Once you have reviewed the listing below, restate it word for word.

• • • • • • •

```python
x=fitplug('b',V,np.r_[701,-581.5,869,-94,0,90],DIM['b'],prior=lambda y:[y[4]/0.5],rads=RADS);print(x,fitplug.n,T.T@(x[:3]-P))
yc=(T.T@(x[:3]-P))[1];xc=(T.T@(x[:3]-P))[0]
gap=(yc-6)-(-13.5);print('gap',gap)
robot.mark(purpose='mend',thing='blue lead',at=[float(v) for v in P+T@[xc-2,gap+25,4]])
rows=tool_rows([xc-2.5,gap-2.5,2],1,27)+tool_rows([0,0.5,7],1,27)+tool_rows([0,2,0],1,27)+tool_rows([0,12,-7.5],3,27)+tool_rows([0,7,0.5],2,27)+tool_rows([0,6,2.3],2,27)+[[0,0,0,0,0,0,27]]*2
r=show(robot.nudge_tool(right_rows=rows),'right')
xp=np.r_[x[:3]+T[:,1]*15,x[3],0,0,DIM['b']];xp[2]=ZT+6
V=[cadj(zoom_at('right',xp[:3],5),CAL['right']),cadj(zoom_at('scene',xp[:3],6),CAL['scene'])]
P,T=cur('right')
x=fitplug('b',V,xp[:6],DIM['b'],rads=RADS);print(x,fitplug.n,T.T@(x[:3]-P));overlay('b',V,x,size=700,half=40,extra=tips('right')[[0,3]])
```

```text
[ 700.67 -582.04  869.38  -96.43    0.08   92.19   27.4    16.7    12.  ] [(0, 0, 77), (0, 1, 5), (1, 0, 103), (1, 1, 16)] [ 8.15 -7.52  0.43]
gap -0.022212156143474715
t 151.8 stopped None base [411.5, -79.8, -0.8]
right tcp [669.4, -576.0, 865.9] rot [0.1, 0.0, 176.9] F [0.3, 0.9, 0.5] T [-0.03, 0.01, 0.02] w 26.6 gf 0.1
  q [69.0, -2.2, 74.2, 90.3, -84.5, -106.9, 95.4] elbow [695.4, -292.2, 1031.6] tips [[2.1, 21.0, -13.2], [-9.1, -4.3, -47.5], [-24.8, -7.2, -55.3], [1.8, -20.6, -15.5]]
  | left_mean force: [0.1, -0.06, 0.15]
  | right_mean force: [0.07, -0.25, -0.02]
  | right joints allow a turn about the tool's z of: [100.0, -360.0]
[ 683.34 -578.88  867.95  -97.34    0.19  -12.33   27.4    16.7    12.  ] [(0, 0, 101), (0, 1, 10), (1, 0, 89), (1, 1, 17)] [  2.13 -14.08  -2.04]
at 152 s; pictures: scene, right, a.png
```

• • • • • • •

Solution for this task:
```python
x=fitplug('b',V,np.r_[701,-581.5,869,-94,0,90],DIM['b'],prior=lambda y:[y[4]/0.5],rads=RADS);print(x,fitplug.n,T.T@(x[:3]-P))
yc=(T.T@(x[:3]-P))[1];xc=(T.T@(x[:3]-P))[0]
gap=(yc-6)-(-13.5);print('gap',gap)
robot.mark(purpose='mend',thing='blue lead',at=[float(v) for v in P+T@[xc-2,gap+25,4]])
rows=tool_rows([xc-2.5,gap-2.5,2],1,27)+tool_rows([0,0.5,7],1,27)+tool_rows([0,2,0],1,27)+tool_rows([0,12,-7.5],3,27)+tool_rows([0,7,0.5],2,27)+tool_rows([0,6,2.3],2,27)+[[0,0,0,0,0,0,27]]*2
r=show(robot.nudge_tool(right_rows=rows),'right')
xp=np.r_[x[:3]+T[:,1]*15,x[3],0,0,DIM['b']];xp[2]=ZT+6
V=[cadj(zoom_at('right',xp[:3],5),CAL['right']),cadj(zoom_at('scene',xp[:3],6),CAL['scene'])]
P,T=cur('right')
x=fitplug('b',V,xp[:6],DIM['b'],rads=RADS);print(x,fitplug.n,T.T@(x[:3]-P));overlay('b',V,x,size=700,half=40,extra=tips('right')[[0,3]])
```

```text
[ 700.67 -582.04  869.38  -96.43    0.08   92.19   27.4    16.7    12.  ] [(0, 0, 77), (0, 1, 5), (1, 0, 103), (1, 1, 16)] [ 8.15 -7.52  0.43]
gap -0.022212156143474715
t 151.8 stopped None base [411.5, -79.8, -0.8]
right tcp [669.4, -576.0, 865.9] rot [0.1, 0.0, 176.9] F [0.3, 0.9, 0.5] T [-0.03, 0.01, 0.02] w 26.6 gf 0.1
  q [69.0, -2.2, 74.2, 90.3, -84.5, -106.9, 95.4] elbow [695.4, -292.2, 1031.6] tips [[2.1, 21.0, -13.2], [-9.1, -4.3, -47.5], [-24.8, -7.2, -55.3], [1.8, -20.6, -15.5]]
  | left_mean force: [0.1, -0.06, 0.15]
  | right_mean force: [0.07, -0.25, -0.02]
  | right joints allow a turn about the tool's z of: [100.0, -360.0]
[ 683.34 -578.88  867.95  -97.34    0.19  -12.33   27.4    16.7    12.  ] [(0, 0, 101), (0, 1, 10), (1, 0, 89), (1, 1, 17)] [  2.13 -14.08  -2.04]
at 152 s; pictures: scene, right, a.png
```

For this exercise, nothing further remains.